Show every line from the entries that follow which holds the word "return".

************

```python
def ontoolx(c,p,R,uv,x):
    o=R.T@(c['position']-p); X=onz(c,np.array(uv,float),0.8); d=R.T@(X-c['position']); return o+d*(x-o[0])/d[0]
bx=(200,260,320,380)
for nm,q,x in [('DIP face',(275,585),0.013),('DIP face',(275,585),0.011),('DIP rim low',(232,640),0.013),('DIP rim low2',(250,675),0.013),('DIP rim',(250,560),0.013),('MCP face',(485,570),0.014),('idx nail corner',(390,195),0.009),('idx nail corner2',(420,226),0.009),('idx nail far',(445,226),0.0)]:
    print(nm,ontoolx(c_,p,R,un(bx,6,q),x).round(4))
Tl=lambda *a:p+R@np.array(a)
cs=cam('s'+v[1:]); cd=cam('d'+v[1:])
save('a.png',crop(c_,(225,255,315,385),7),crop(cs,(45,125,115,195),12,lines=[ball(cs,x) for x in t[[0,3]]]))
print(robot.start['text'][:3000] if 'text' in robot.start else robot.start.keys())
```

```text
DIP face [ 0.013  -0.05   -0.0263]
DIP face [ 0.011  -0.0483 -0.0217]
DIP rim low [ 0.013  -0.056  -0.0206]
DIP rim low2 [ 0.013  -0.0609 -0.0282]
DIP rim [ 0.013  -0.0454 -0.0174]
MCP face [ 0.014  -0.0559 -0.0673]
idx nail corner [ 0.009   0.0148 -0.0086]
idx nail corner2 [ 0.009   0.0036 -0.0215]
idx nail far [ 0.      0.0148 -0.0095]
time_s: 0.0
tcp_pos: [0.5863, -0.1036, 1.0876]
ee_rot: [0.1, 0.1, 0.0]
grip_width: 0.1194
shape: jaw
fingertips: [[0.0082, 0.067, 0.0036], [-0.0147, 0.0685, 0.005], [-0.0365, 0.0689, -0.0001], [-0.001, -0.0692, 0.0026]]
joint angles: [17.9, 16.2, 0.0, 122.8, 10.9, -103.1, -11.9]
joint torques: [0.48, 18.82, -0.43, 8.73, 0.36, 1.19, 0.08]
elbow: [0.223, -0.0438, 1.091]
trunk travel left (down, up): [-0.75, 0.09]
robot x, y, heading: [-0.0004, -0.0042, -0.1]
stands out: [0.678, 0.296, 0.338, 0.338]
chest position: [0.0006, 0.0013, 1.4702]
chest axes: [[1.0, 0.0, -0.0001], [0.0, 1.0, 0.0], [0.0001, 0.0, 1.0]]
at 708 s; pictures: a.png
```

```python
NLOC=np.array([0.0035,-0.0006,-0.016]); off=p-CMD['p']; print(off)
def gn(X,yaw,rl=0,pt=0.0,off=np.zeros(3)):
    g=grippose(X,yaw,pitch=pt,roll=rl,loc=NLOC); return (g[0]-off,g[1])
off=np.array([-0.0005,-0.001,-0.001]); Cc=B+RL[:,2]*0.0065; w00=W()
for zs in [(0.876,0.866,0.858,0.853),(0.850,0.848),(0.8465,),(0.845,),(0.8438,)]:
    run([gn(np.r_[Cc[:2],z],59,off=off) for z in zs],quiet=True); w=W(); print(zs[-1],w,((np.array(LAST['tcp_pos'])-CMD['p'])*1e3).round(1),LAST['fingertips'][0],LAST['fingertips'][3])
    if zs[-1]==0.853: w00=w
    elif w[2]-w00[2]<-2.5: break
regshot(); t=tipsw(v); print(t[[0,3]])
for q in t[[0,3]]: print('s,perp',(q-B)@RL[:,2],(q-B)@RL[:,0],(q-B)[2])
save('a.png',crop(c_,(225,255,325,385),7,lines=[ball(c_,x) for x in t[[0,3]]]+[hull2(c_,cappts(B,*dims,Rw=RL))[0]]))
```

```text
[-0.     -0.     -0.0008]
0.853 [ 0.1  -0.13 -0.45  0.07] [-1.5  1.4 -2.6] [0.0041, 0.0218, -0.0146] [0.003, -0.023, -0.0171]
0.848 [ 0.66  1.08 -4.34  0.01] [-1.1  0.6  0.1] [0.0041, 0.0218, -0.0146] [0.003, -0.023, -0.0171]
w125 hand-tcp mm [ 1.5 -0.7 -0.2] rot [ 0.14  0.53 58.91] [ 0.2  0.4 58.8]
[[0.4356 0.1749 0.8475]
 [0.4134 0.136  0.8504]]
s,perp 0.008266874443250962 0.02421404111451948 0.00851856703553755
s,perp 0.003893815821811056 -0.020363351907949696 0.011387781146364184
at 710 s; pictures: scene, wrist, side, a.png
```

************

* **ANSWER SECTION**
    o=R.T@(c['position']-p); X=onz(c,np.array(uv,float),0.8); d=R.T@(X-c['position']); return o+d*(x-o[0])/d[0]
    g=grippose(X,yaw,pitch=pt,roll=rl,loc=NLOC); return (g[0]-off,g[1])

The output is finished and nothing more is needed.